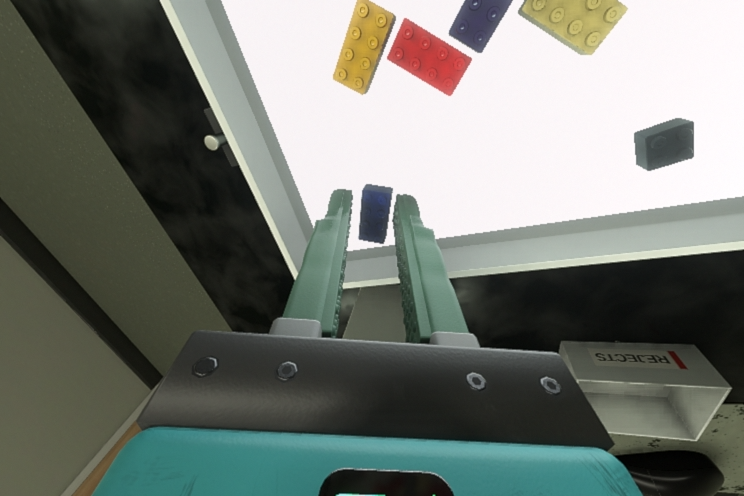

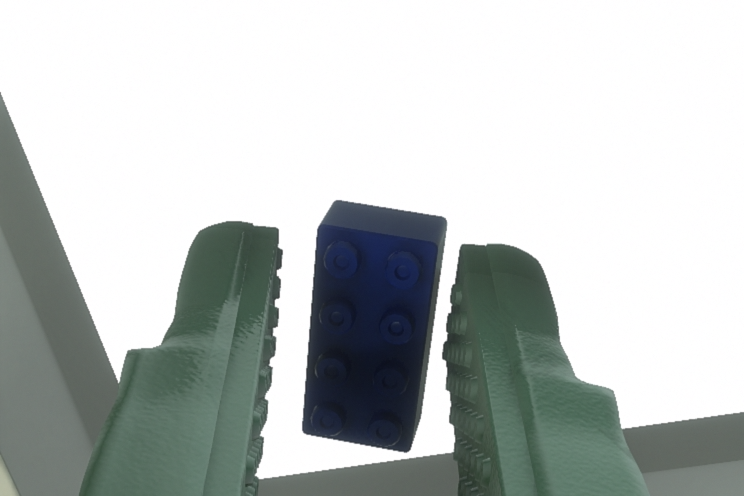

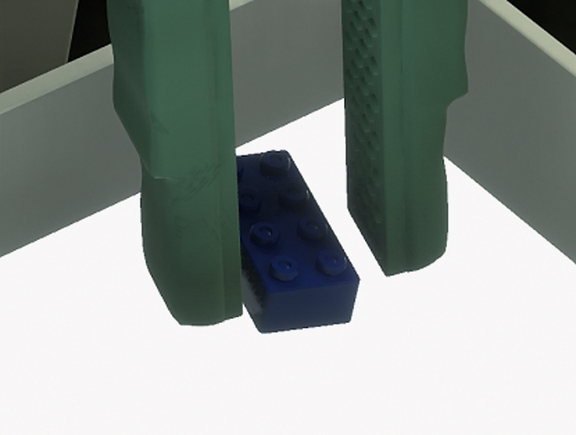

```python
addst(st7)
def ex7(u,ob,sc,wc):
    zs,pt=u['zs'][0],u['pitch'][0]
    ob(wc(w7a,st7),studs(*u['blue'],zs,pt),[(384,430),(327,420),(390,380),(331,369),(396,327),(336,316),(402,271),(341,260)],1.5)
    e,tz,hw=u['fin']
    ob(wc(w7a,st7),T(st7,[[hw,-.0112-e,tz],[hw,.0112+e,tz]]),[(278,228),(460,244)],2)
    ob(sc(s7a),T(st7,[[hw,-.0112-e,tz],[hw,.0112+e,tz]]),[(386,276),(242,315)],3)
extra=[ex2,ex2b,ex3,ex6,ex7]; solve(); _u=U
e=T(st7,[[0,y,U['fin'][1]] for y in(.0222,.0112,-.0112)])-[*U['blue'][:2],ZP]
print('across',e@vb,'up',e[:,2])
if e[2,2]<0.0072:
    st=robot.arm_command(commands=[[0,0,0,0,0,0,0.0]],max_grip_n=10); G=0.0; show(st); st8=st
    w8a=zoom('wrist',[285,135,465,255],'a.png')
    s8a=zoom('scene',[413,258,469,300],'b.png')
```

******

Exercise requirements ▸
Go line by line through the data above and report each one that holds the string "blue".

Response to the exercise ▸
    ob(wc(w7a,st7),studs(*u['blue'],zs,pt),[(384,430),(327,420),(390,380),(331,369),(396,327),(336,316),(402,271),(341,260)],1.5)
e=T(st7,[[0,y,U['fin'][1]] for y in(.0222,.0112,-.0112)])-[*U['blue'][:2],ZP]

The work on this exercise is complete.